更に、「マーラーの歌」「菩提樹の花の香り」は、マーラーの歌曲を
交響曲と同じだけ大事に考えている(そして、現実には歌曲が軽視されがちなので、寧ろ歌曲にこだわりを感じている)私にとっては、
印象的な文章だった。「菩提樹の香り」が普段の生活でもつ感じについては、日本で生まれて
日本で育った私にとってはどうしようもない部分がある。これはもう何といっても「限界」としかいいようがないものだ。
(仏教の世界では、菩提樹は、別のコノテーションを持っているし。もっとも、これはこれで、些か変わった角度でまたマーラーの菩提樹の
イメージにもう一度接すると言えないこともないだろうが、、、)
最後に入手が可能であり、かつ新しいという観点から、村井翔「マーラー」(音楽之友社)を
あげたい。かつての評伝の定型からは大きく外れ、分量や体裁を考えると際立って充実した
内容を持った著作で、読み応え充分なのだが、著者自ら記している通り、生涯にしても
楽曲解説にしても、どちらかといえば何冊目かに読んだ方が面白く読める内容であると思う。
最初の一冊として読んだらどうなのか、というのは残念ながら判断のしようがないが、
ありきたりの評伝を読むよりは、遥かに価値があると思う。
一方で、楽曲解説から第2交響曲、
第8交響曲を略してしまったことは、分量の問題や著者の立場を考えれば止むを得ないとはいえ、
最初の一冊とした場合には問題かも知れない。
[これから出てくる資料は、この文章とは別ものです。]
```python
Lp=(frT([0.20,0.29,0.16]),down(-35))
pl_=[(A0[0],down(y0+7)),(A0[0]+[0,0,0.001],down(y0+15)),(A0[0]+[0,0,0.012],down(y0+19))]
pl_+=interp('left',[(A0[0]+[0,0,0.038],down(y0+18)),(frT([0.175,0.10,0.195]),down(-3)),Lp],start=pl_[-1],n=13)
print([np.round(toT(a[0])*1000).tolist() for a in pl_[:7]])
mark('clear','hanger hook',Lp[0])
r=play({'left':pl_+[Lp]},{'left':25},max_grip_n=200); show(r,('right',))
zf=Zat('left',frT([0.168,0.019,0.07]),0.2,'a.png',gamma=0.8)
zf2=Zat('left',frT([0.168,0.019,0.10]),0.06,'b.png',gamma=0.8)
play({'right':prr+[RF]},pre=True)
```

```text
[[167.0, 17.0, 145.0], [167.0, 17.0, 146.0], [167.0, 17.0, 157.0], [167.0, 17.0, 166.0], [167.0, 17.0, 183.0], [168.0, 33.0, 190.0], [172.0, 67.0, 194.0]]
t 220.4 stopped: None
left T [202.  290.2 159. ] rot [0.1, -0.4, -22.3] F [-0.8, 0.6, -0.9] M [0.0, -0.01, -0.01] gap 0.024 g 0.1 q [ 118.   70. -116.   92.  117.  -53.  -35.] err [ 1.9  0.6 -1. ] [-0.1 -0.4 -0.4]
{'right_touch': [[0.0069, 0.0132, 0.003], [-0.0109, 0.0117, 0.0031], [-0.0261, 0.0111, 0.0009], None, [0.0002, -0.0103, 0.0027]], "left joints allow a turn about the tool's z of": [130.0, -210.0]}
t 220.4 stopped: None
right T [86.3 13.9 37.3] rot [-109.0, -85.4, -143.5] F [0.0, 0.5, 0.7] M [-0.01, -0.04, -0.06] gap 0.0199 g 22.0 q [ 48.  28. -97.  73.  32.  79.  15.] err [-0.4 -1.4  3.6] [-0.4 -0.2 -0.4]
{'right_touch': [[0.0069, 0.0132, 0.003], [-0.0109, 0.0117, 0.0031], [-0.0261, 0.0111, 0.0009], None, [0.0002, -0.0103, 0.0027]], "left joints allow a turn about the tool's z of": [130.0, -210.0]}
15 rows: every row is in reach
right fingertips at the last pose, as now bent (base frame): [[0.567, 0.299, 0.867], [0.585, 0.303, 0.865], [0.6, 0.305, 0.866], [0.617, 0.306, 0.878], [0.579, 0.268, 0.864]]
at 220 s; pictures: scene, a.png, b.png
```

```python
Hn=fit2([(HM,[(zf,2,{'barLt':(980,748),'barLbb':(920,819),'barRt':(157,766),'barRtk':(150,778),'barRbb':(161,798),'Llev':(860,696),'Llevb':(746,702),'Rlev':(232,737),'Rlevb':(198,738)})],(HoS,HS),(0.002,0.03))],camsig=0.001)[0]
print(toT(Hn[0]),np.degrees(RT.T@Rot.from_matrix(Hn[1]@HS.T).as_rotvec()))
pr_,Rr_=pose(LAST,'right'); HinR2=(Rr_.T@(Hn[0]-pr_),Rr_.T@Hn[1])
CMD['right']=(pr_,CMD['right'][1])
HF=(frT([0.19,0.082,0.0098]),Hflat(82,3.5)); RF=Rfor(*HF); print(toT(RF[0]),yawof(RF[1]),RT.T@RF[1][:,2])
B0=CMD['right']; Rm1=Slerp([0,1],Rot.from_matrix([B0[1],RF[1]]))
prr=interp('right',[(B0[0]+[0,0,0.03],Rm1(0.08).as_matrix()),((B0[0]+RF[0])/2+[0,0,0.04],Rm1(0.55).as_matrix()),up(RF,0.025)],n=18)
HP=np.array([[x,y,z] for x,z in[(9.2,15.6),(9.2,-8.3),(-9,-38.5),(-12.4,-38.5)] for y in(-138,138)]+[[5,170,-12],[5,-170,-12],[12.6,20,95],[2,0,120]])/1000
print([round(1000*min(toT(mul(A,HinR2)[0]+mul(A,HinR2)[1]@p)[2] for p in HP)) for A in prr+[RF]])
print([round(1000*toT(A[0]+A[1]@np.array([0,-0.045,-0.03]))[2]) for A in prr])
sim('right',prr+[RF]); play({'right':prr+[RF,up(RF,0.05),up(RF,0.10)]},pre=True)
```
否、入門書としての体裁にこだわらずに言えば、
なぜその2曲が「選外」になったのかについての解説というのがあっても良いのではないかと
すら思える。
勿論それは嫌いな作品に対する誹謗中傷にはなりようがない。例えば興味深い
生成史を持つ第2交響曲が、何故「うまくいっていない」のかを書くのは、それなりに
マーラーの音楽の特質を浮び上がらせることになると思われる。
尚、個人的には歌曲、特に
二つの連作歌曲集の重要性は交響曲に対してひけをとることはないと考えているので、
楽曲解説の選に漏れたのは残念だが、これは立場の問題であり止むを得ないだろう。
ついでに言えば、ここまで充実しているのだから、参考文献についても著者の選択したリストを
拝見したかったと思う。その一部は本文や後書きから伺え、多くは我が意を得たりというように
感じているだけに、これもまた残念である。